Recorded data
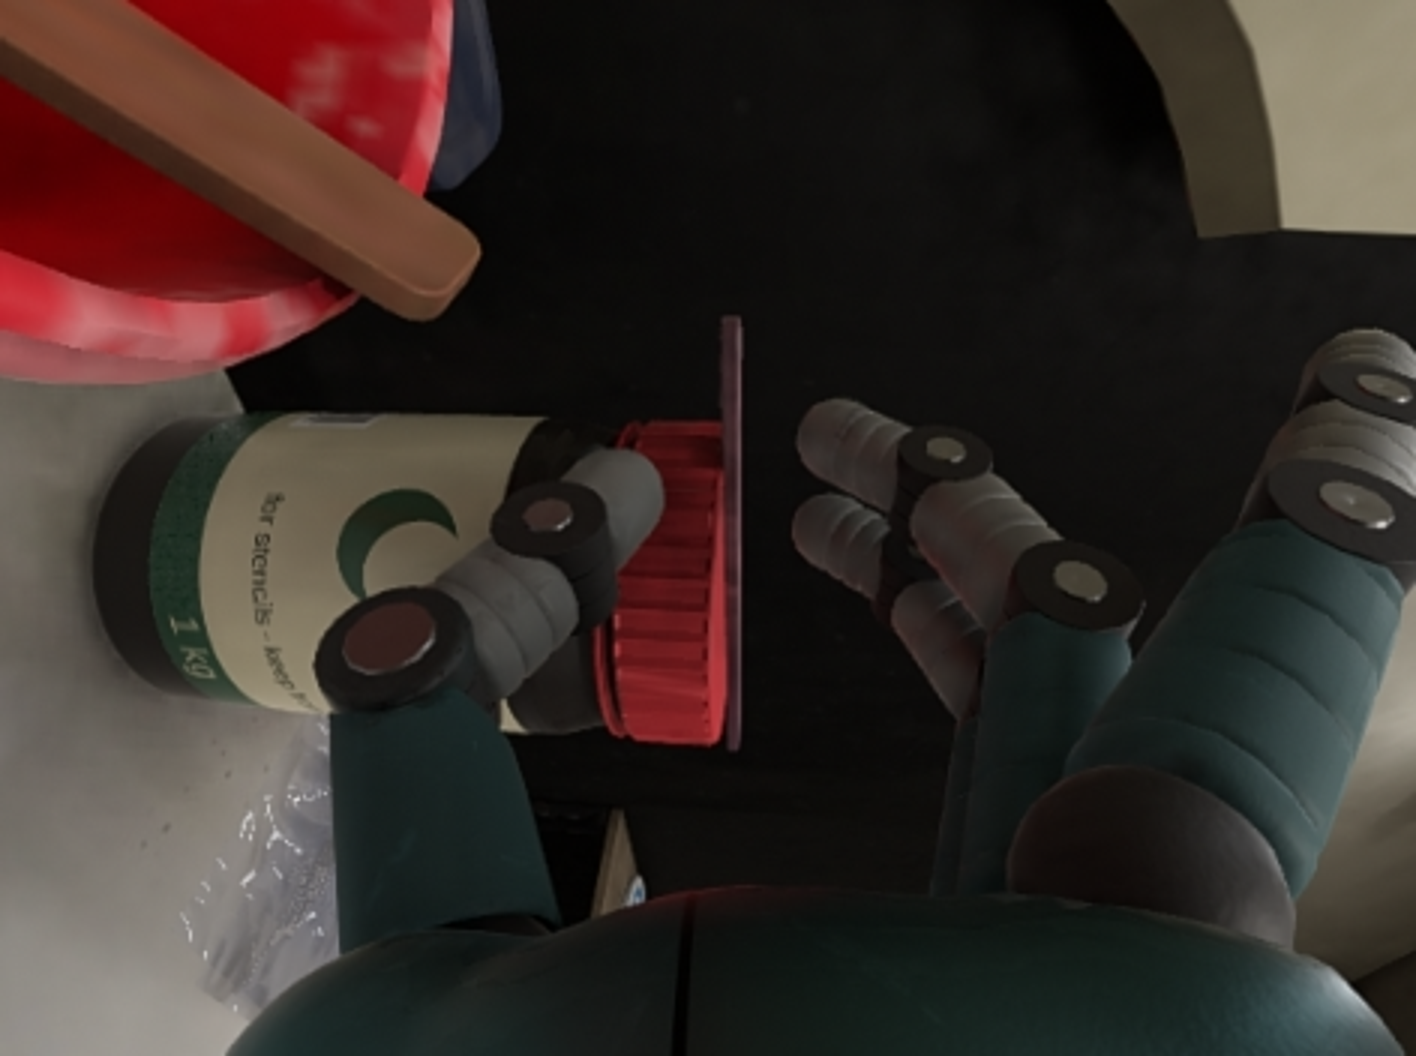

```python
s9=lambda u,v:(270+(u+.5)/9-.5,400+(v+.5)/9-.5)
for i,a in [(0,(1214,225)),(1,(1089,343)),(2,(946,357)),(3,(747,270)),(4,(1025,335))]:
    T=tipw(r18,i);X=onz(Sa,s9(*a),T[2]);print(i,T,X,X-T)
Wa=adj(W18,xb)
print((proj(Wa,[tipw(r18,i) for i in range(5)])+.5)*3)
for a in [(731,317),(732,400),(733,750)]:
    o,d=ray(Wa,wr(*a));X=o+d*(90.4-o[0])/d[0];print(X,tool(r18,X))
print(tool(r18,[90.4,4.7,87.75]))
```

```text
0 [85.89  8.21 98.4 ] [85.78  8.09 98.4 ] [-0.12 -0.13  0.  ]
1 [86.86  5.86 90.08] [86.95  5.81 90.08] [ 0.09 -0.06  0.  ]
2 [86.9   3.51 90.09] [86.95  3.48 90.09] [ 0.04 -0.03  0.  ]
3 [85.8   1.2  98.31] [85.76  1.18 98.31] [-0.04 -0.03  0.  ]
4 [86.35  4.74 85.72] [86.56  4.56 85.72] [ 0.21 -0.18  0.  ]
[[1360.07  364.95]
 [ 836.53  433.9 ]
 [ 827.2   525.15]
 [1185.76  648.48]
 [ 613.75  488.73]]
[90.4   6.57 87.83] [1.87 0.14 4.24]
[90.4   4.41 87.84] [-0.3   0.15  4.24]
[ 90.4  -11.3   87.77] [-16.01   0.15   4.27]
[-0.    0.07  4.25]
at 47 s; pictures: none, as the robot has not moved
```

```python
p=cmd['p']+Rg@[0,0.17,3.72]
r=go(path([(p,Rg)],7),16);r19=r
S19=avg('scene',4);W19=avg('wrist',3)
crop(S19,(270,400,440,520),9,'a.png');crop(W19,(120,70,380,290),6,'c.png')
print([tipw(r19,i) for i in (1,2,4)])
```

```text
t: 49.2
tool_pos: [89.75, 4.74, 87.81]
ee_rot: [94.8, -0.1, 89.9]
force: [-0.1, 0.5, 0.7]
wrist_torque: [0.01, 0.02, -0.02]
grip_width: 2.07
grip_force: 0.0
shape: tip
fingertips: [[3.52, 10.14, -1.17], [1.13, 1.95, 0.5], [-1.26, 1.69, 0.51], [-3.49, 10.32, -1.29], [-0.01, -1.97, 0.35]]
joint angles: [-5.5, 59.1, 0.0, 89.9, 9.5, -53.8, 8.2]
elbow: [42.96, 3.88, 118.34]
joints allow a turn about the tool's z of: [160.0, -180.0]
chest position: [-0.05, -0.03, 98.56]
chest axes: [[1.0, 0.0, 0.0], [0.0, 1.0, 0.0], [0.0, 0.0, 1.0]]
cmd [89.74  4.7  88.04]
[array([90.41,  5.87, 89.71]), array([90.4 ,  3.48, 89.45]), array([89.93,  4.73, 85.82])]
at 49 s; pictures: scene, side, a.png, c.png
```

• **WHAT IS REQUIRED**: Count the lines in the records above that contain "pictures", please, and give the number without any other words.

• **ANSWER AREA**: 2